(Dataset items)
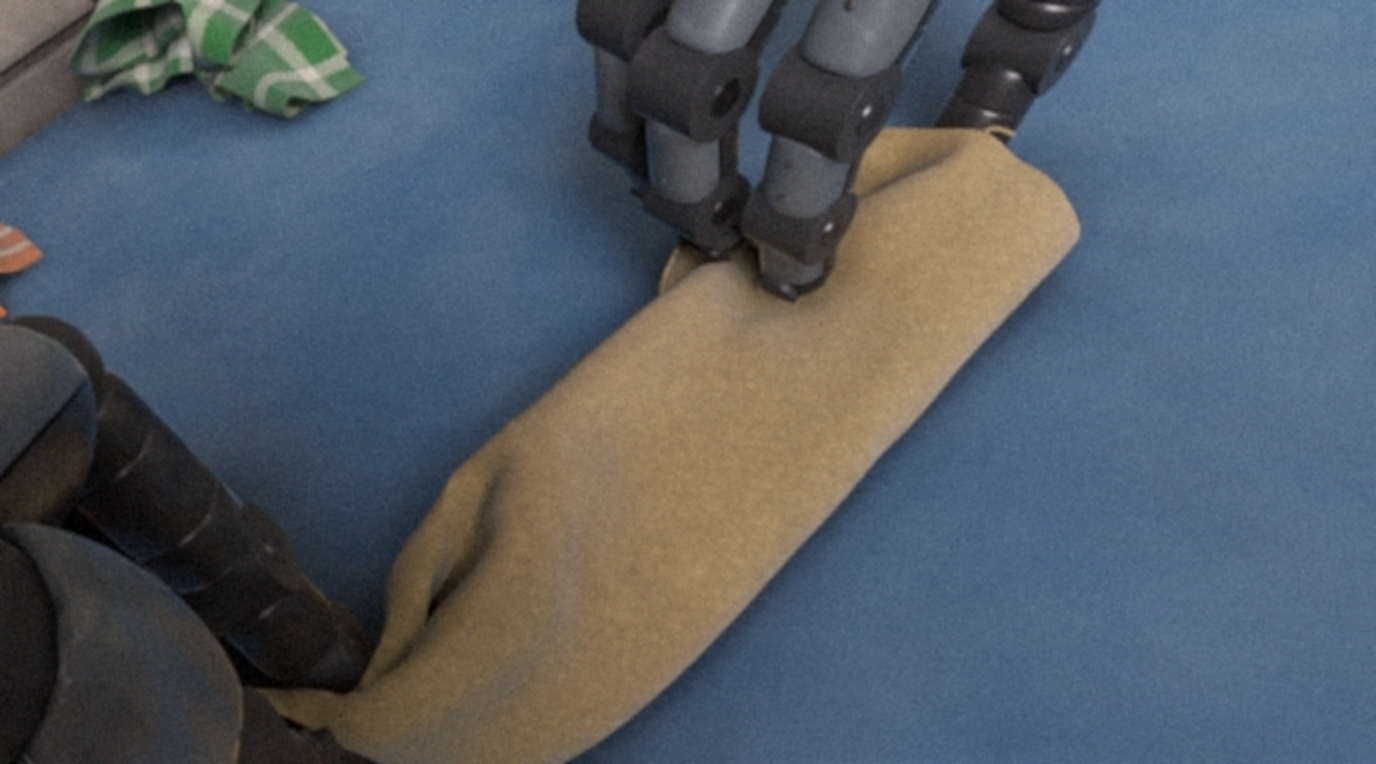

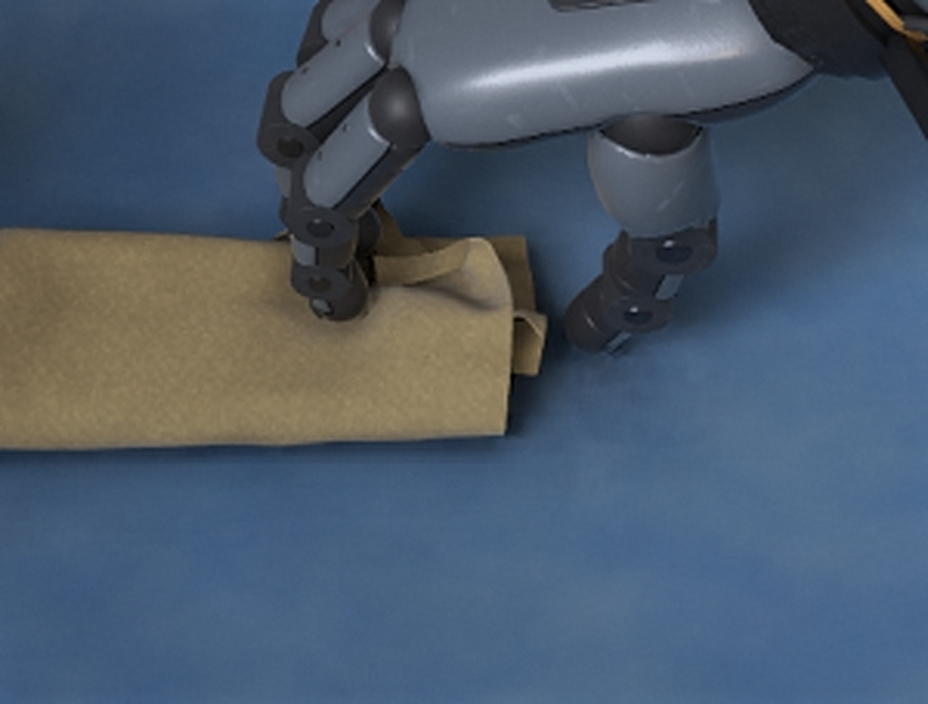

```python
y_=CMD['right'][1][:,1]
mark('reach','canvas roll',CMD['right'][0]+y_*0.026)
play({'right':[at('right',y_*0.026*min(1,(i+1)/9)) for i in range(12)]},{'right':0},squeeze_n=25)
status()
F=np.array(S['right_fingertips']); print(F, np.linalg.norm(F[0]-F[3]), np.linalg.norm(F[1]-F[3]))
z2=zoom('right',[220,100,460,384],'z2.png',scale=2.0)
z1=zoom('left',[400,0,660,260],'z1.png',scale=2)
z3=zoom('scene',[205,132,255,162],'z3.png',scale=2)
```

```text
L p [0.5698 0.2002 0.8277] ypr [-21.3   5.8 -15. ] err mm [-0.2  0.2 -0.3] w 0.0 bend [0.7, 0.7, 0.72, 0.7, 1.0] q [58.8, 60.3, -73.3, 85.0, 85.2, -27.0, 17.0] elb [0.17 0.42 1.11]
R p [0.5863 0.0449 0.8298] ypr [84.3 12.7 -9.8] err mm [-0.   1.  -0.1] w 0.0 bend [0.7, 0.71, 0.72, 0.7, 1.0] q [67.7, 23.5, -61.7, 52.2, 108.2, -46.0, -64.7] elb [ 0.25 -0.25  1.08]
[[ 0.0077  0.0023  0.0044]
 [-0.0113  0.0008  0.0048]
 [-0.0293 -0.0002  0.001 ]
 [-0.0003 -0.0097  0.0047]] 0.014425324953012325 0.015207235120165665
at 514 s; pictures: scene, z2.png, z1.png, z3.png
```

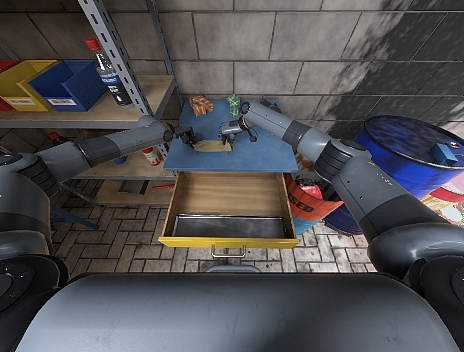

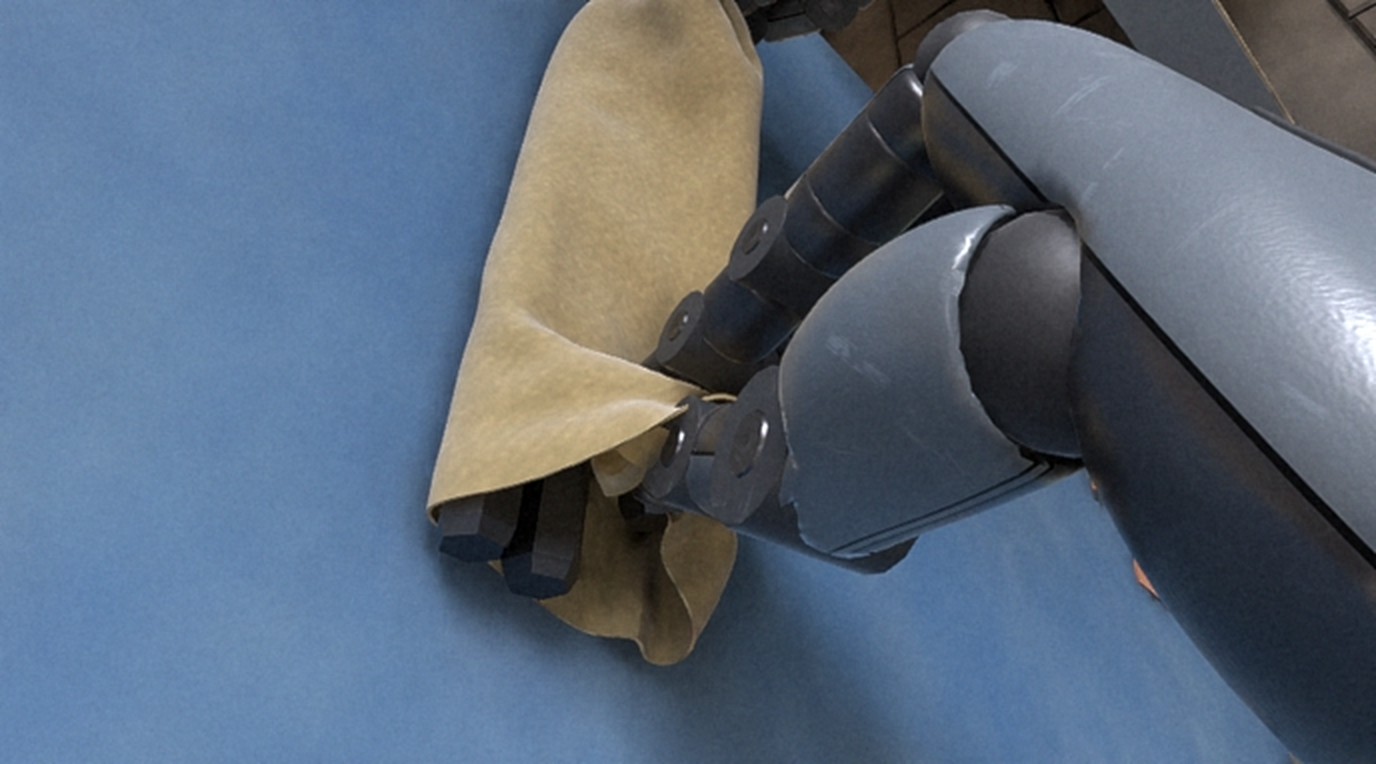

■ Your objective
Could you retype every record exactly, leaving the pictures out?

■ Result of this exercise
```python
y_=CMD['right'][1][:,1]
mark('reach','canvas roll',CMD['right'][0]+y_*0.026)
play({'right':[at('right',y_*0.026*min(1,(i+1)/9)) for i in range(12)]},{'right':0},squeeze_n=25)
status()
F=np.array(S['right_fingertips']); print(F, np.linalg.norm(F[0]-F[3]), np.linalg.norm(F[1]-F[3]))
z2=zoom('right',[220,100,460,384],'z2.png',scale=2.0)
z1=zoom('left',[400,0,660,260],'z1.png',scale=2)
z3=zoom('scene',[205,132,255,162],'z3.png',scale=2)
```

```text
L p [0.5698 0.2002 0.8277] ypr [-21.3   5.8 -15. ] err mm [-0.2  0.2 -0.3] w 0.0 bend [0.7, 0.7, 0.72, 0.7, 1.0] q [58.8, 60.3, -73.3, 85.0, 85.2, -27.0, 17.0] elb [0.17 0.42 1.11]
R p [0.5863 0.0449 0.8298] ypr [84.3 12.7 -9.8] err mm [-0.   1.  -0.1] w 0.0 bend [0.7, 0.71, 0.72, 0.7, 1.0] q [67.7, 23.5, -61.7, 52.2, 108.2, -46.0, -64.7] elb [ 0.25 -0.25  1.08]
[[ 0.0077  0.0023  0.0044]
 [-0.0113  0.0008  0.0048]
 [-0.0293 -0.0002  0.001 ]
 [-0.0003 -0.0097  0.0047]] 0.014425324953012325 0.015207235120165665
at 514 s; pictures: scene, z2.png, z1.png, z3.png
```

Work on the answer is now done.